FYI.

This story is over 5 years old.

Tech

Watch the First Female Commander of the Space Station Blast Off Today

She and the Expedition 50/51 crew launch today at 3:20 ET
Image: NASA

In the big book of Showing Everyone How It's Done, astronaut Peggy Whitson's written more than her share.

As a child growing up in rural Iowa, she raised and sold chickens to pay for her first private pilot's license. The years that followed were marked by people telling her that her space flight dreams weren't worthwhile: Astrophysicist James Van Allen told her that becoming an astronaut wasn't "all that important, long-term." Years later, after graduate school, she turned down a prestigious research position to begin her career at NASA. The interviewer told her that she was making the biggest mistake of her life.

Advertisement

Astronaut & Iowa farm girl NASANovember 17, 2016

Whitson became the first female commander of the International Space Station in 2007, and at 3:20 EST today, she'll ride a Soyuz rocket alongside cosmonaut Oleg Novitskiy and ESA astronaut Thomas Pesquet, to take her place as commander of Expedition 51 on the International Space Station. She's also set to become the oldest woman in space, at 56 years of age.

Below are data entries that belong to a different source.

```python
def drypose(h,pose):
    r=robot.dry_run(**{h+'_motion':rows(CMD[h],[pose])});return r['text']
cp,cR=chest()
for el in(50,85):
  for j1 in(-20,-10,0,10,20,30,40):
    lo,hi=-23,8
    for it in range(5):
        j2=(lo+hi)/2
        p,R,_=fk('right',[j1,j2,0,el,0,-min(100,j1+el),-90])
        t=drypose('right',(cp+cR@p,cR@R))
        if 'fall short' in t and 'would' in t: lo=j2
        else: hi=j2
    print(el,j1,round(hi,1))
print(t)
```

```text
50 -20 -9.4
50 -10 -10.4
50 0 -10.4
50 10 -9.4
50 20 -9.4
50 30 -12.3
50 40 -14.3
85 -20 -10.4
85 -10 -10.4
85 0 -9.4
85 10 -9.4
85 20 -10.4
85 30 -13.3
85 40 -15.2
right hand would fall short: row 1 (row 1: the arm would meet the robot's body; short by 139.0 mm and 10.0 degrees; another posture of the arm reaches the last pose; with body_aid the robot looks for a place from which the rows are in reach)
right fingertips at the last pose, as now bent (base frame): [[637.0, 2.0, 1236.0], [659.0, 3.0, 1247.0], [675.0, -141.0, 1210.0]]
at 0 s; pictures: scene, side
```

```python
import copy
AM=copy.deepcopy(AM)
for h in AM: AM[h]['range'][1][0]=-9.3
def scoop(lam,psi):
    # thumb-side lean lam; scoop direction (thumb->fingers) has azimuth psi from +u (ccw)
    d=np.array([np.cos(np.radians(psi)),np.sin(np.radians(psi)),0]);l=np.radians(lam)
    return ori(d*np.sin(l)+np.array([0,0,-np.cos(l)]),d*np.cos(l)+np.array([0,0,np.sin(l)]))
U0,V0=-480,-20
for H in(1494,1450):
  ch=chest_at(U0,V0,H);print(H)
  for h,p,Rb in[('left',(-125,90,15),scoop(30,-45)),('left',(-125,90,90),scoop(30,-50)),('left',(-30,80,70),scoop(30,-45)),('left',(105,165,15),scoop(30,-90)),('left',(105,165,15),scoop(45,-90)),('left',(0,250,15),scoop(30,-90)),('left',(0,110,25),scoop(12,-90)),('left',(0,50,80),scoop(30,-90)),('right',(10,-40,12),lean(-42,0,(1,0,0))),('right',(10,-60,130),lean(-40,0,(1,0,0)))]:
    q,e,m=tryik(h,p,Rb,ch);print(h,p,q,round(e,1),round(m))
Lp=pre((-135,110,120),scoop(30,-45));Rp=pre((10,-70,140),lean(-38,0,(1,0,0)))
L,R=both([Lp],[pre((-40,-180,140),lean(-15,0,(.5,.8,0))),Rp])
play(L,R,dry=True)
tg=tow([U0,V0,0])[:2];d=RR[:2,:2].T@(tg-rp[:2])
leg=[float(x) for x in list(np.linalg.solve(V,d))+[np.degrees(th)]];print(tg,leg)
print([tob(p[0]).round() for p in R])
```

In a CBS News interview from 2008, following an extremely hard reentry of Expedition 16, Whitson—today holding the title of NASA's most experienced female astronaut, with nearly 377 days logged in space and six space walks totaling 39 hours 46 minutes—said of her many records that "no one should be counting," but until we're beyond the point of having to count, she's happy to be a role model. "It seems odd to me to think of myself that way, but I hope that I can inspire someone to do something they maybe didn't think they could."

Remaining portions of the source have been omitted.